Secondo motivo, vertente sul fatto che il Tribunale è incorso in un errore di diritto nel considerare che la Commissione non fosse soggetta all’obbligo rafforzato di motivazione e che avesse fornito una motivazione adeguata nella decisione controversa. La Commissione era tenuta ad esporre la motivazione per la sua decisione di riattribuzione in quanto la possibilità prevista al punto 19 della comunicazione REC di riattribuzione di casi in un momento successivo è una regola che a sua volta deroga da una regola più generale; inoltre la Commissione ha superato il termine indicativo di due mesi previsto per la riattribuzione, il che meritava ulteriori spiegazioni. In aggiunta, contrariamente a quanto sostenuto dal Tribunale, le spiegazioni aggiuntive fornite dalla Commissione mediante comunicati stampa non sono in grado di porre rimedio all’assenza di debita motivazione in una decisione, a maggior ragione allorché tali spiegazioni sono tardive e incoerenti.

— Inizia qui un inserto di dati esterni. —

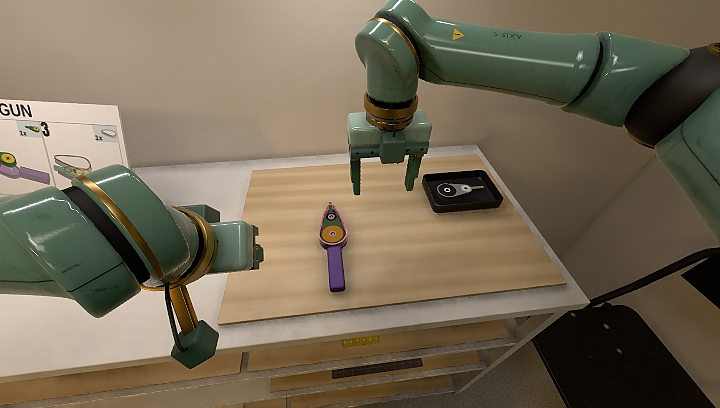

Terzo motivo, vertente sul fatto che il Tribunale è incorso in un errore di diritto nel considerare che non vi fosse alcuna violazione del principio di sussidiarietà. Di fatto, in situazioni in cui la Commissione decide di discostarsi dai principi definiti nella comunicazione REC, come nella fattispecie, non è possibile semplicemente sostenere che, dal momento che il sistema istituito dal regolamento (CE) n. 1/2003 (1) è di per sé conforme al principio di sussidiarietà, non può esservi stata alcuna violazione di tale principio.
Quarto motivo, vertente sul fatto che il Tribunale ha travisato vari argomenti dedotti dalle ricorrenti, parendo confondere questi ultimi con gli argomenti dedotti dalla Silgan nella causa T-589/22. Gli errori procedurali commessi dal Tribunale hanno creato confusione nella sua valutazione della fondatezza dei motivi dedotti dalle ricorrenti e, di conseguenza, costituiscono un vizio di procedura, il quale ha inciso negativamente sui diritti della difesa delle ricorrenti.
(1) Regolamento (CE) n. 1/2003 del Consiglio, del 16 dicembre 2002, concernente l'applicazione delle regole di concorrenza di cui agli articoli 81 e 82 del trattato (GU 2003, L 1, pag. 1).